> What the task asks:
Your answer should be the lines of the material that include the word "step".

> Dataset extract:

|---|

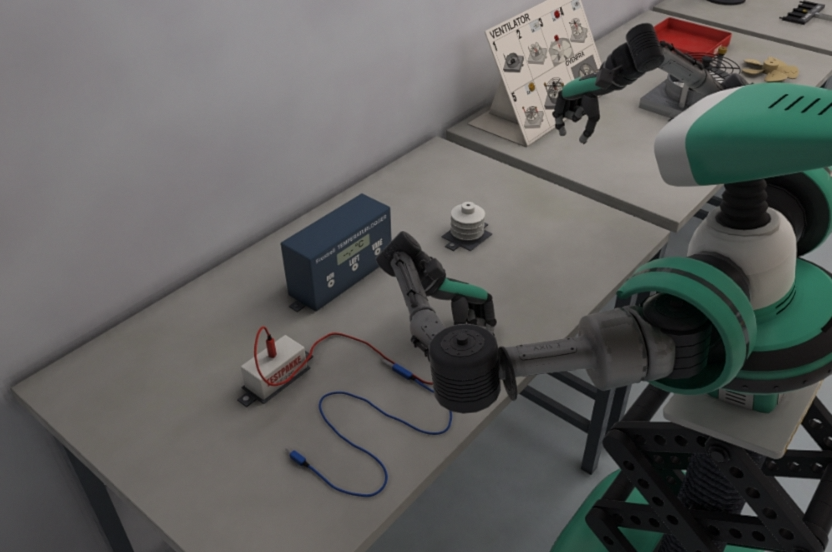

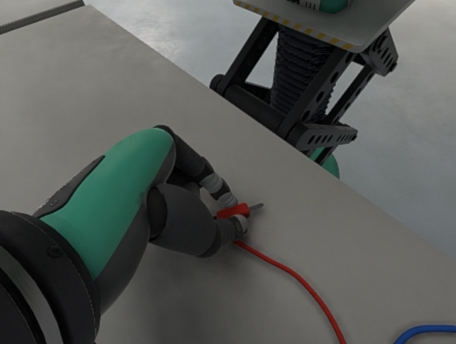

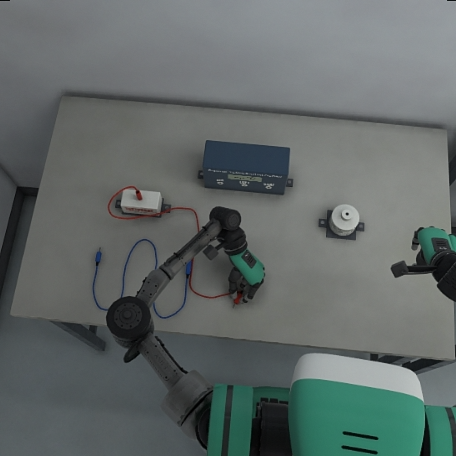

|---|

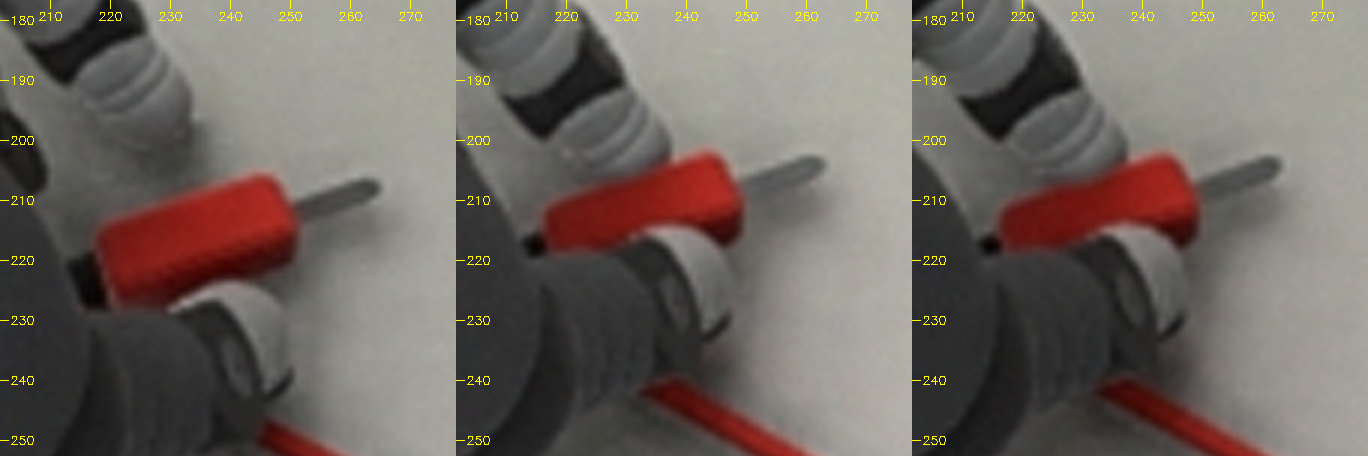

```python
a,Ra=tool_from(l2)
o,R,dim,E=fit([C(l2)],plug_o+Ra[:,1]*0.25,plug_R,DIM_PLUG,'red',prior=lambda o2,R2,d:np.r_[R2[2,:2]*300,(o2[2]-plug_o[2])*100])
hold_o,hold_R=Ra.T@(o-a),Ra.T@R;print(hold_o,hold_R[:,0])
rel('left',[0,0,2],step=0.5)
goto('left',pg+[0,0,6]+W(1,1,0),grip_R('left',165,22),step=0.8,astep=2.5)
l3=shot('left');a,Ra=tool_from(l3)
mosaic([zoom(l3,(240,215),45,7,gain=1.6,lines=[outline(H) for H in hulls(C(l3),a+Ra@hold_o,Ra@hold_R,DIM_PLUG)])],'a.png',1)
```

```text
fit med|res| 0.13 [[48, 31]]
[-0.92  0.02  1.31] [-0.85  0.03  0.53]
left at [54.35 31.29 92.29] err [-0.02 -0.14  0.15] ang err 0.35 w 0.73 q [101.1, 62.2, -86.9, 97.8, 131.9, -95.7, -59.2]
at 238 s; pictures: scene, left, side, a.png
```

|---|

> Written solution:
rel('left',[0,0,2],step=0.5)
goto('left',pg+[0,0,6]+W(1,1,0),grip_R('left',165,22),step=0.8,astep=2.5)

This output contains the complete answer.